SEÇÃO ESPECIAL
A CONJUNTURA DAS ESCOLHAS PÚBLICAS
O lado escuro da escolha pública
Jorge Vianna Monteiro
Professor de políticas públicas da Ebape/FGV e professor associado do Departamento de Economia da PUC-Rio. Endereço: PUC-Rio Departamento de Economia Rua Marquês de São Vicente, 225 Gávea CEP 22453-900, Rio de Janeiro, RJ, Brasil. E-mail: jvinmont@econ.puc-rio.br
"Um comentário estabelecido a partir do modelo analítico da 'public choice' uma vertente da moderna economia política que considera as políticaspúblicas resultado da interação social, sob instituições de governo representativo."

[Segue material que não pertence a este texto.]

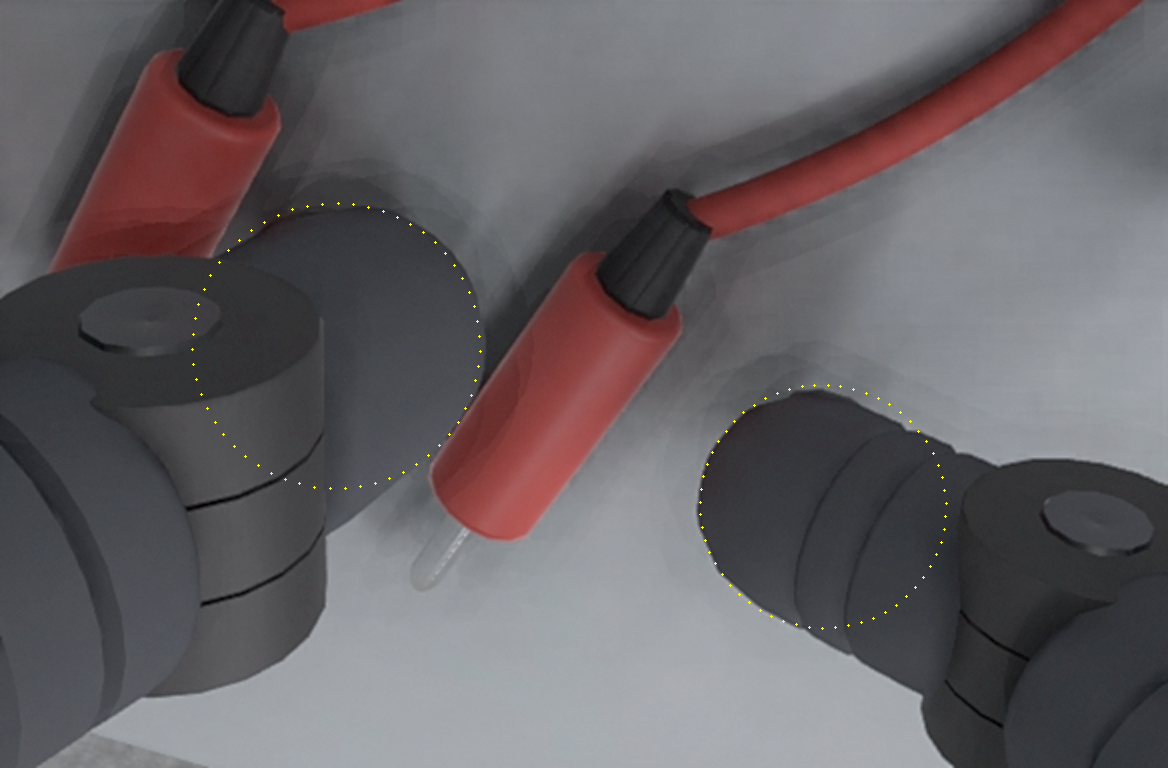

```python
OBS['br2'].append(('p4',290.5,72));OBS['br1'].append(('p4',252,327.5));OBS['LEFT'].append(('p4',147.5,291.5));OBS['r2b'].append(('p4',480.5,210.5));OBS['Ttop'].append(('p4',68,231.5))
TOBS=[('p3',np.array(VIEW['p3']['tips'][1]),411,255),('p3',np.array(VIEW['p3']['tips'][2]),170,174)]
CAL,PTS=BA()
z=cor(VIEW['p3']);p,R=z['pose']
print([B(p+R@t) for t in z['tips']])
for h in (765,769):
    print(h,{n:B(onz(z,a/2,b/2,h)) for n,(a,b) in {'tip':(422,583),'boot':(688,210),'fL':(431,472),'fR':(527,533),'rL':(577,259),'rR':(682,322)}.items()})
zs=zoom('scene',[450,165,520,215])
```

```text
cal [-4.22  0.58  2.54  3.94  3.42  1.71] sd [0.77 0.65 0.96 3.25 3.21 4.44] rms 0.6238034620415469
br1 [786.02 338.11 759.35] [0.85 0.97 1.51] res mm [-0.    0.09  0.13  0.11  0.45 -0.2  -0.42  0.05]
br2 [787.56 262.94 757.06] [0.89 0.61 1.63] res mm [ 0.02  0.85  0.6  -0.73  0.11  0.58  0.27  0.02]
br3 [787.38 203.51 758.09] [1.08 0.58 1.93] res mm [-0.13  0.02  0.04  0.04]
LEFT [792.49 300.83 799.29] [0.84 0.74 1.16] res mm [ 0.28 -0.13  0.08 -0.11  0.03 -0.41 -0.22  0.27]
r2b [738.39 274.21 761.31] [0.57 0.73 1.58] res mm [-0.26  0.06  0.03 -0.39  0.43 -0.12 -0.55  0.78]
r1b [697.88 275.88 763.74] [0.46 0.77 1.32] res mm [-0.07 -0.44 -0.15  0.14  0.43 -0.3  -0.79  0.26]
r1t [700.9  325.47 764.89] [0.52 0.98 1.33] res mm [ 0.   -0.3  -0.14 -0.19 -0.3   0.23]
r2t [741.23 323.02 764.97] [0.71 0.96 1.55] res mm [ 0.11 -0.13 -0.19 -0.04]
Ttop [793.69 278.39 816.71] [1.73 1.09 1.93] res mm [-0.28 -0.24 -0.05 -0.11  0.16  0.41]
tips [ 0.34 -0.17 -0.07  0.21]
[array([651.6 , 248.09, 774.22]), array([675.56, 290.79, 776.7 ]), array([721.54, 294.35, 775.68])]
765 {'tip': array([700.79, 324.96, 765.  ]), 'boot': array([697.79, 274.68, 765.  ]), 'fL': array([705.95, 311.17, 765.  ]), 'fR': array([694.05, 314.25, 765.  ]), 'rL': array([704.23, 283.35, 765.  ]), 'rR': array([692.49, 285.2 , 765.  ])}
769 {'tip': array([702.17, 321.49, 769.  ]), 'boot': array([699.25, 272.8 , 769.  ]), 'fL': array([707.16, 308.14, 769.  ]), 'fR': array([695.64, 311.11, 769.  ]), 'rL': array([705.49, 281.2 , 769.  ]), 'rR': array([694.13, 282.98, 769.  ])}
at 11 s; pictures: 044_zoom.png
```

Coordenação: Jorge Vianna Monteiro
1. Introdução
A incidência não-uniforme das políticas públicas abre espaço para que sejam acionados mecanismos institucionais que sustentam demandas de grupos privados formalmente organizados:1
são exemplos disso os atendimentos a diversos segmentos produtivos que, nos últimos anos, têm sido alcançados por variados tipos de regulação econômica e por desonerações tributárias, tornando essas provisões cada vez mais individualizadas, o que, por seu turno, reforça e torna mais complexo o mecanismo de reivindicação de grupos privados formalmente organizados em torno de demandas preferenciais (Buchanan e Congleton, 1998);
a contrapartida dessas ocorrências é um custo social ainda não devidamente aferido e que tem sua origem na fragilidade ou virtual inexistência de regulação restritiva às ações de lobbying que tais interesses empreendem, bem como no quadro institucional amorfo em que opera a economia, mesmo no âmbito constitucional.2
As seções 2 e 3 apresentam casos didáticos de tais decisões que são substancialmente opacas e que atendem a interesses localizados.

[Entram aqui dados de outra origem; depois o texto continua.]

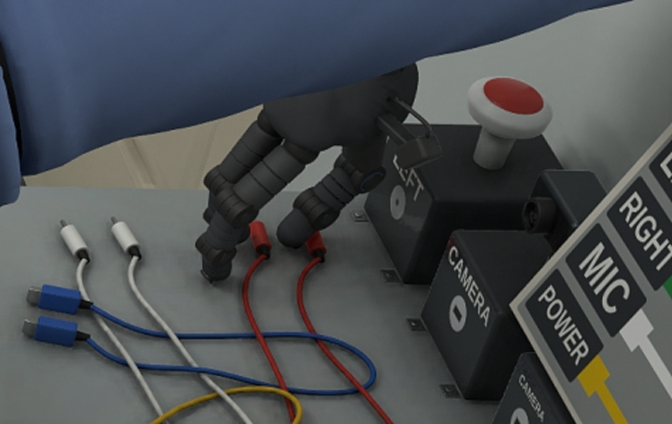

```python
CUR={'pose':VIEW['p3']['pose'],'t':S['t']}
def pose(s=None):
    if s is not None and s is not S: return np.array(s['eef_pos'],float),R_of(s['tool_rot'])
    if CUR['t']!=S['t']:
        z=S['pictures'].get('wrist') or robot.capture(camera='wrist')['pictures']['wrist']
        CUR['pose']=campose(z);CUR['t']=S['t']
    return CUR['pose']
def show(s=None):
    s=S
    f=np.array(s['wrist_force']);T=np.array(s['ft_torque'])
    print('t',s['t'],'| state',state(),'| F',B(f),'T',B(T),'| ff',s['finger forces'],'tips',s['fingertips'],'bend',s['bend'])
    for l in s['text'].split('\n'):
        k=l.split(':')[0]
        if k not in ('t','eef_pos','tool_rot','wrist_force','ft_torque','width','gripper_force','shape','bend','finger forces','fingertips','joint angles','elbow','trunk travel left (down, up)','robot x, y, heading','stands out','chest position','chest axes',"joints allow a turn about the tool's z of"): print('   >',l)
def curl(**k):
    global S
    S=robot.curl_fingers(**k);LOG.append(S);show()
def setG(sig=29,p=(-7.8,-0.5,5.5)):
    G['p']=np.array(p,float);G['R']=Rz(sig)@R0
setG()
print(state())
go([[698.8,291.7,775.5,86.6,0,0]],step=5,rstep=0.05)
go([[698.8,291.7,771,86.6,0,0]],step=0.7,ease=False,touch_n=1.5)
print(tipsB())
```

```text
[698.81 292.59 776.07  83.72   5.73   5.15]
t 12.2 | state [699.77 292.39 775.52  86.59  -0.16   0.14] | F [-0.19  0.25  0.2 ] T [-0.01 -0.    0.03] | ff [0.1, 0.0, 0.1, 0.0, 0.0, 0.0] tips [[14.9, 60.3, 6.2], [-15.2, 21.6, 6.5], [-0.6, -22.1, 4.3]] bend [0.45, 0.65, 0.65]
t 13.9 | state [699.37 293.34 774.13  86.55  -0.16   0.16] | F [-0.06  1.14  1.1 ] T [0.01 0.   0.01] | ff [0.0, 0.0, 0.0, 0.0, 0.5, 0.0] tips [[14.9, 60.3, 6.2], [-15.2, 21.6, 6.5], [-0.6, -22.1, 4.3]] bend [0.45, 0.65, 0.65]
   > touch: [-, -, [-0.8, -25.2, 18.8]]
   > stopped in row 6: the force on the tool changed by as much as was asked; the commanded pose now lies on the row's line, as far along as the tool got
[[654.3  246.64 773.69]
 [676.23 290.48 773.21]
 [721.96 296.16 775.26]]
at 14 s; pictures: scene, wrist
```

Muitos desses atendimentos preferenciais têm sido tipicamente providos por ações diretamente originadas em leis emitidas pelo presidente da República,3 ou por ações diretamente gerenciais, como exemplificado pelo caso apresentado na seção 2.
A seção 4 resume as decorrências mais centrais da dissipação do sistema de separação de poderes causada por essa capacidade de legislar hipertrofiada no Executivo.
2. Sobre a Resolução nº 3.446 do CMN
Seja, o caso da mudança no cálculo da TR, promovida pela já mencionada Resolução nº 3.446 do CMN. Essa alteração na TR torna-se um redutor potencial dos ganhos em aplicações na caderneta de poupança e no FGTS. O beneficiário preferencial dessa nova regra é, por certo, o setor financeiro que adquire proteção quanto a eventual reposicionamento nas suas fontes de ganhos, antecipando uma muito provável trajetória de queda na taxa básica de juros (Selic).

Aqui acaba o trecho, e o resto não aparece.